Rob, as Seth indicated, I think, in his remarks, we did while our active equity flows were negative just over $1 billion, the actual if you were to measure organic growth in revenue terms to your point, it was slightly positive, about 1% positive, which contributed to the fee rate being up 1% sequentially. And that's just a function of the mix. And as you indicated, it's a combination of things like equities and alternatives or multi-asset which carry higher fees in some of the areas where we saw outflows.

Rob Lee

Analyst · KBW. Your line is open.

Okay. Great. And maybe as a follow-up, Seth, I think when you joined, I guess, about a year ago now, give or take, almost, I think one of the things you talked about when you came onboard was how the firm had spent a lot of time rightly so expanding its product line in a lot of different areas over the years. And I think you felt that one of the things that you could value or need to be done was kind of really maximizing the sales of all these strategies that you had across the platform. And clearly there is evidence of that, given the good gross sales numbers.
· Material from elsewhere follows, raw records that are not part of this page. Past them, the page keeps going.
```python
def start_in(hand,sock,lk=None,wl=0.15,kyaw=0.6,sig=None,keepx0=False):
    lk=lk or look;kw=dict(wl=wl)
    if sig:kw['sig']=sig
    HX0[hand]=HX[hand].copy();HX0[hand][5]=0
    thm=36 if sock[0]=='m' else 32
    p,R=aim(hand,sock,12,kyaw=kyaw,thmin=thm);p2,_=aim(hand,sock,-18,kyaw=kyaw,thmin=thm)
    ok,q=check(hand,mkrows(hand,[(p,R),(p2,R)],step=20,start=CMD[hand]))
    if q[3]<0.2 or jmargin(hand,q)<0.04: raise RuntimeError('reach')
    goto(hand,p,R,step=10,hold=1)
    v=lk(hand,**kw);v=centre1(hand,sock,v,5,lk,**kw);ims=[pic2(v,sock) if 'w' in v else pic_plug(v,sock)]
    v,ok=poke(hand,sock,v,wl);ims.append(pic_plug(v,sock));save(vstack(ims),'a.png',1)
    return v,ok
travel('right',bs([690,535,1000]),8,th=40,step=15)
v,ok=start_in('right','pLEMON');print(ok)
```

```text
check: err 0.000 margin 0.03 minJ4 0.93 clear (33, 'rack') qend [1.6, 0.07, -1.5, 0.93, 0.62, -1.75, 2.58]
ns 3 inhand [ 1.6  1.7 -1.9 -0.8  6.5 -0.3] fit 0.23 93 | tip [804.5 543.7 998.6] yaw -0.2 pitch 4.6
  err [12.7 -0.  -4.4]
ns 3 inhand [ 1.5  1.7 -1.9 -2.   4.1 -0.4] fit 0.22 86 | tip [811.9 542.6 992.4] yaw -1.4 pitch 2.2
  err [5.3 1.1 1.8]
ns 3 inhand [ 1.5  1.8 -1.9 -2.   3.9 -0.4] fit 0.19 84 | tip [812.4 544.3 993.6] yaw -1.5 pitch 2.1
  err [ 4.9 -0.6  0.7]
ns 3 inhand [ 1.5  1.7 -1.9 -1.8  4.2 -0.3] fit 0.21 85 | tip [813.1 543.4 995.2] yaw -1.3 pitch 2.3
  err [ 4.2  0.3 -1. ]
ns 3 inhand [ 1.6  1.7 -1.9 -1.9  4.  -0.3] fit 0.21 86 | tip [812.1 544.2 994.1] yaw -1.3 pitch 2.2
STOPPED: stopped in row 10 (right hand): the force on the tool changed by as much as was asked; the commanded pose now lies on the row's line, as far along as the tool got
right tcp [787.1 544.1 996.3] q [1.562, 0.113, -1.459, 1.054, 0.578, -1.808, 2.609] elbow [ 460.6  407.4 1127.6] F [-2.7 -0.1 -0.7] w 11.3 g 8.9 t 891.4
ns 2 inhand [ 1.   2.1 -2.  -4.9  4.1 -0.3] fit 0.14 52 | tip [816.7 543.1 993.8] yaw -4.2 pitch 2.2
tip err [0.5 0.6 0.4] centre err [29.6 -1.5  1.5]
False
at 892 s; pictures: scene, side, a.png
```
But can you maybe talk a little bit about what type of maybe distribution changes, if any, you implemented or you think maybe things that maybe could still be kind of tweaked to continue to drive the stronger gross sales, besides the obvious thing of having good performance to help?

Seth Bernstein

Management

Thanks, Rob, for the question. I wish I could claim credit for the increasing momentum. I think it was already here and growing given the investments that were made and as you pointed out the performance that we have been able to demonstrate for clients. I did say and continue to believe that we have a full suite of services that I think offer a compelling value proposition for perspective clients. Our challenge was to effectively sell them through our clients. And I would tell you that probably the largest investment we are making globally is in distribution, whether it's in Europe where we are continuing to build out on the ground on the continent where we are seeing real tick-up, in Asia to a lesser degree, where we are already pretty well-developed but we continue to explore opportunities there and then particularly here in the United States. And that build out isn't just people. In fact, it may more be technology where we are spending our time and effort to leverage our salespeople more and provide more immediate and actionable feedback to our clients and distributors. And so it is where we are focusing a lot of our time and effort. And I think the results so far have been promising but it's a long build.

Rob Lee

Analyst · KBW. Your line is open.

Great. Thank you for taking my questions.

Operator

Operator

Thank you. There are no further questions at this time. I will turn the call back to Ms. Prochniak for closing remarks.

Andrea Prochniak

Management

Thank you everyone for participating in our conference call today. If you have any follow up, feel free to contact Investor Relations. Thanks and have a great day.

Operator

Operator

Ladies and gentlemen, this concludes today's conference call. You may now disconnect.